Часа три или даже больше, из-за чего разошлись только утром. Но никто не роптал. Более того – если поначалу историки были больше «пришибленные мешком», то есть скорее озадачены, чем вдохновлены, то потом глазки загорелись, и пошло величайшее оживление. Они, наконец, поняли, ЧТО им предложил генеральный секретарь. Так что по номерам отелей они расходились натурально всклокоченные. И не по своим номерам, а собираясь дальше это обсуждать. Под впечатлением. Ведь Фрунзе потребовал от них составить план мероприятий для оценки порядка финансирования и выделения смежных специалистов на ближайшие пять, десять и пятнадцать лет.
– Не понимаю, зачем сейчас все это? – спросила супруга, когда Фрунзе пришел домой. – Страна воюет. А тут – история… Вот уж нелепица. Разве она на что-то влияет? Это же дела давно минувших дней.
– Эта война пройдет. Рано или поздно. И я тешу себя надежной, что наши враги обломают о нас зубы. И тогда, поняв, что силой нас не взять, сменят тактику.
– Ударят по прошлому? – с сарказмом спросила она.
– Среди прочего. Народ, который не знает своего прошлого, не узнает и своего будущего. Потому как можно будет ему втирать любую дичь, удобную для разрушения внутреннего единства. Например, через концепцию так называемого мнимого золотого века. И тогда у нас пойдут великие племена, что выкопали, допустим, Черное море в незапамятные времена. Или того хуже. История – это наш тыл. Идеологический тыл. А чтобы победить в долгой борьбе, тылы – это то, куда наносятся приоритетные удары.
– Не понимаю, – покачала она головой. – Как можно атаковать прошлое? Оно же уже прошло.
– Прошлое – это наше воспоминания о нем. И если их нет, то их всегда можно выдумать. И если на академическом уровне не заниматься популяризацией правильной, целостной и непротиворечивой картинки прошлого, то я уверен – наши враги станут поддерживать всяких фальсификаторов и фантазеров.
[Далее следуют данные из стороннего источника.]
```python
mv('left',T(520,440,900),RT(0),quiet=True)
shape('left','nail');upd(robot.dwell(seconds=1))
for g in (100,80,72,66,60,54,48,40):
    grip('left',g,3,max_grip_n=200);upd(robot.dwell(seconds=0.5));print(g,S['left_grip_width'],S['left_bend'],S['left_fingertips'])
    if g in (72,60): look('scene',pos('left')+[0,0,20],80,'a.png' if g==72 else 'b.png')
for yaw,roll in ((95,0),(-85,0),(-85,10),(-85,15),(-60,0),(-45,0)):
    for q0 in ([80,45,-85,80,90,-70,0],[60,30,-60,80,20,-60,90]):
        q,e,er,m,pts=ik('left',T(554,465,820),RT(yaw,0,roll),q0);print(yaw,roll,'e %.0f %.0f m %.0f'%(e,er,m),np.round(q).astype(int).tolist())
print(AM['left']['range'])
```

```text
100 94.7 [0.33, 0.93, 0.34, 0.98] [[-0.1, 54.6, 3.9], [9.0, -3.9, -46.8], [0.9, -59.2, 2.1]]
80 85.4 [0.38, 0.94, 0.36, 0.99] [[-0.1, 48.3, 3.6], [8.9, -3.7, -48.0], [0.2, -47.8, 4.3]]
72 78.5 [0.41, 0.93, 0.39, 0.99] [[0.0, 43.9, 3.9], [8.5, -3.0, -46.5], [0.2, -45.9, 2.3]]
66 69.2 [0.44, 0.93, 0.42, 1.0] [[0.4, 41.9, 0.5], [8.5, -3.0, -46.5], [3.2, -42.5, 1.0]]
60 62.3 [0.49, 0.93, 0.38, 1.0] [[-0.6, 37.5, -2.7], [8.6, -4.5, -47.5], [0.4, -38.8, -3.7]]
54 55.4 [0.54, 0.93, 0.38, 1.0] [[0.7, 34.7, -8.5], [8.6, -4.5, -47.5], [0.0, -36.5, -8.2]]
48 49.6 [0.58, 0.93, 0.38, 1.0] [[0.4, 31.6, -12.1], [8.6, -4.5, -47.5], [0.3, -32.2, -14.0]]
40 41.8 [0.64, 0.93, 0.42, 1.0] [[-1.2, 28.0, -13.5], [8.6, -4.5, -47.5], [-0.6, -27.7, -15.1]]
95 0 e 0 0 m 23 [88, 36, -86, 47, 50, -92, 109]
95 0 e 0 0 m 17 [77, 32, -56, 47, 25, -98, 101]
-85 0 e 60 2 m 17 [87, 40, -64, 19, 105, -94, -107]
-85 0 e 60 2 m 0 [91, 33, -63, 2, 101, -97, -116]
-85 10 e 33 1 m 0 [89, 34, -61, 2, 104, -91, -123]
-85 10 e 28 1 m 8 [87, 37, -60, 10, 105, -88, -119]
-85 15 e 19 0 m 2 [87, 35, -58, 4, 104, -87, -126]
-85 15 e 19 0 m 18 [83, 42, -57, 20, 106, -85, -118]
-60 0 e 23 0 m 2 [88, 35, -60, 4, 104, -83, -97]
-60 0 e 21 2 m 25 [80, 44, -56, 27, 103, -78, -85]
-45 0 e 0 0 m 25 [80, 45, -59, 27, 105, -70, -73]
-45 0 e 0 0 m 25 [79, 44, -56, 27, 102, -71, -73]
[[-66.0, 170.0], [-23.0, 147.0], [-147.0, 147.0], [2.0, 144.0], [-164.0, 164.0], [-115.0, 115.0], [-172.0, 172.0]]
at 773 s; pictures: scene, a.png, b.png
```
И чем более дикие идеи те начнут транслировать, тем лучше, из-за чего мы окажется завалены бредовыми мифами и легендами. А они, в свою очередь, смогут стать идеологическим фундаментом для чего угодно. В том числе и экстремизма.
– Милый, тебе не кажется, что ты сгущаешь краски и нагнетаешь?
– О нет… – покачал головой Фрунзе. – Мы не так давно воевали с Польшей из-за Украины, в которой шло, по сути, создание искусственной нации. А вместе с тем и искусственной истории, дабы объяснить и оправдать природу их отделения. Уже сейчас слышались голоса, что именно украинский народ – наследник древней Руси, а вся остальная Россия – это так, приблудные. Что становилось основой вражды. К слову, через ту самую концепцию о мнимом золотом веке, который им создавали сначала австрийцы, а потом уже мы сами по дурости своей. Чем все закончилось? Войной. К счастью, удалось избежать больших жертв. А что было бы, если бы это все развивалось десятилетиями? Новый виток Гражданской войны? Брат на брата, отец на сына. Только потому, что один брат себя посчитал себя лучше другого по этническому признаку?
Любовь Петровна задумчиво промолчала.
– Нет, милая, история – это не шалости. Это война. Большая, тяжелая война. Война за будущее.